登録日:2011/06/14 Tue 00:38:14
更新日:2024/12/13 Fri 16:55:44
所要時間:約 5 分で読めます






北極・南海 そして日本―――

怒り狂う世紀の三大怪獣! すごいッ!

息づまる脅威の大決闘!





「キングコングの逆襲」は1967年7月22日に公開された東宝の怪獣映画。
同時上映は『長編怪獣映画 ウルトラマン』。


●目次

【あらすじ】

海底油田を調査する国連の潜水艦エクスプロアー号。司令のネルソンと野村は趣味でモンド島に住んでいるというキングコングの研究をしていた。

その頃、南極では悪の科学者ドクターフーが、ネルソンと野村の研究資料を盗み出して作ったロボットのキングコング、メカニコングを使って核物質エレメントXを掘り出そうとしていた。しかし、失敗してしまい、出資していた某国のエージェントのマダム・ピラニヤに愛想を尽かされかけていた。

エクスプロアー号は事故により偶然モンド島の近くに修理のために停泊する。ネルソンと野村、看護婦のスーザンは修理の間モンド島に上陸する。
ネルソンと野村が奥に行っている間に、スーザンに恐竜ゴロザウルスが襲いかかる。そこへキングコングが現れた。


【概要】

キングコング対ゴジラ」の際に取得したキングコングの使用権は5年であり、使用権のある内にもう一作作ろうという話が浮上した。

その後当初の企画はゴジラへ転用され、本家キングコングへのオマージュと当時放映されていたアニメ版キングコングからドクターフーとロボットのコングを出す形で企画がまとまり、製作された。

本作は「フランケンシュタイン対地底怪獣」から続く日米合作怪獣映画のシリーズであり、前作までと同様アダルトな雰囲気でやや高年齢向けの作風になっている。
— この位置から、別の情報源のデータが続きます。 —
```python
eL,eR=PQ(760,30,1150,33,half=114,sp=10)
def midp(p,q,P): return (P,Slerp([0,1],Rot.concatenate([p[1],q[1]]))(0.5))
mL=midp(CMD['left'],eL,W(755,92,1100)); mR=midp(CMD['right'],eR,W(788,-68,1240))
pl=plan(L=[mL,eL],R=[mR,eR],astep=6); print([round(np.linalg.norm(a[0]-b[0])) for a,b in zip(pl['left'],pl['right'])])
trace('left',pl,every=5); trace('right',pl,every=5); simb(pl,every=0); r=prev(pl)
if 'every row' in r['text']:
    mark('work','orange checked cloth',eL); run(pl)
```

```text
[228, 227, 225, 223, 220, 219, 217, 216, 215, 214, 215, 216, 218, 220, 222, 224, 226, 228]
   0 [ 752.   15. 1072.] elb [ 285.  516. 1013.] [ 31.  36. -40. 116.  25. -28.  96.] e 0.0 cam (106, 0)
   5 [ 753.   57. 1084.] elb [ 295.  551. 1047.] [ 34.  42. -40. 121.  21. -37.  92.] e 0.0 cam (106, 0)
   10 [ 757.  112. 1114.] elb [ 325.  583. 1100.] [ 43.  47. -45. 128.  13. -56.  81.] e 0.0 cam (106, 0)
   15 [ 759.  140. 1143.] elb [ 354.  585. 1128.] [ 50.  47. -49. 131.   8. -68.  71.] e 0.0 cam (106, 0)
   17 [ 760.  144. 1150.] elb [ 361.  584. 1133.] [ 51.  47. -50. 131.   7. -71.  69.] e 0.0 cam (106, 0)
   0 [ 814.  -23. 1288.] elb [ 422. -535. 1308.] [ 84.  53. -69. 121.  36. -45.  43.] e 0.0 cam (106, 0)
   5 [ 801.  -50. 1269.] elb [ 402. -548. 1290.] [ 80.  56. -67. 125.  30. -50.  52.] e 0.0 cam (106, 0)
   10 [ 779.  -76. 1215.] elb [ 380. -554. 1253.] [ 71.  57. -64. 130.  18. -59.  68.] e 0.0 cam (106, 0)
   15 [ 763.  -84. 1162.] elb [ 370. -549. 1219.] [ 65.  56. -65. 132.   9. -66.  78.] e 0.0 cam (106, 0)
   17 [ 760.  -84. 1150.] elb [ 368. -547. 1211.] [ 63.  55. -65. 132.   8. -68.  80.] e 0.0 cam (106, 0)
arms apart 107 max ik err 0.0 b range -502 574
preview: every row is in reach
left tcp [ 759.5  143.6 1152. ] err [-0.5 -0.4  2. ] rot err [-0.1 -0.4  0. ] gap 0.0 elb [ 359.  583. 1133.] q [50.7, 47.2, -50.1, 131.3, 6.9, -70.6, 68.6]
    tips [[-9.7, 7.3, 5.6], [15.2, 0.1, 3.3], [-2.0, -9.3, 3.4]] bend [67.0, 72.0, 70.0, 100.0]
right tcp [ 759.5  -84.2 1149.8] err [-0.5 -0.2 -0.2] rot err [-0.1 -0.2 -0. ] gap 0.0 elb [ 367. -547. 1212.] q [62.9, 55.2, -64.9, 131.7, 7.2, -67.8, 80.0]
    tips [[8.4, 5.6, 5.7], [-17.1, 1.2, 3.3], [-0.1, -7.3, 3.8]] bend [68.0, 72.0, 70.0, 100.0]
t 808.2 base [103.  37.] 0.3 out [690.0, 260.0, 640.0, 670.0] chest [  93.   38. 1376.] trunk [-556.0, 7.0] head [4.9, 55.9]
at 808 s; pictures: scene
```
しかし、恐怖描写はほとんどない娯楽作品に仕上がっている。

また、東宝創立35周年作品の1つであり、円谷英二氏が特技監督を務めた最後の怪獣映画である。

特撮シーンでは、モンド島での正統派な肉弾戦や南極での採掘シーン、また最終決戦が東京タワーからの落とし合いとバラエティに富んでいる。


【登場人物】

◆カール・ネルソン(演:ローズ・リーズン)
国連の潜水艦エクスプロアー号の司令官。野村とは趣味でキングコングの研究をする仲で、ドクターフーとは以前からのライバル関係で面識があった。
生物としてキングコングを研究しつつ、動きの検証用にメカニコングの設計をする等かなり頭が良いようで、渋いスマートなおじ様である。
インファント島で悪逆の限りを尽くしたクラーク・ネルソンとの関係は不明。

◆野村次郎(演:宝田明)
エクスプロアー号の乗組員でネルソンとは同じ研究をする友人である。自衛隊から参加しているようで階級は三佐。
スーザンとは恋仲で、フーに捕まった時は庇いあう姿も見られた。

◆スーザン・ワトソン(演:リンダ・ミラー)
ヒロインその1。エクスプロアー号には看護婦として搭乗、ネルソンと野村の研究に興味を示す。キングコングお約束の仲良くなるヒロインであり、その点をフーに利用される。

◆ドクターフー(演:天本英世)
悪の天才科学者。ライバル関係のネルソン達の研究を横取りしてメカニコングを作る。極悪人だがどこか抜けており、言い訳がましい。
多数の部下を従えており、北極に基地を構えるが、部下もどこか抜けている。

演じるは名優である天本英世。彼が演じたことにより魅力的なキャラクターに仕上がっている。

◆マダム・ピラニヤ(演:浜美枝)
ヒロイン2号。某国のエージェントで、ドクターフーに資金を供給し核兵器の材料となるエレメントXを採掘しようとしていた。
間抜けな失敗を繰り返すフーに愛想は尽き気味であり、フーに捕まったネルソン達を助けたり、無茶な計画を立てるフーに計画の中止を訴えたりした。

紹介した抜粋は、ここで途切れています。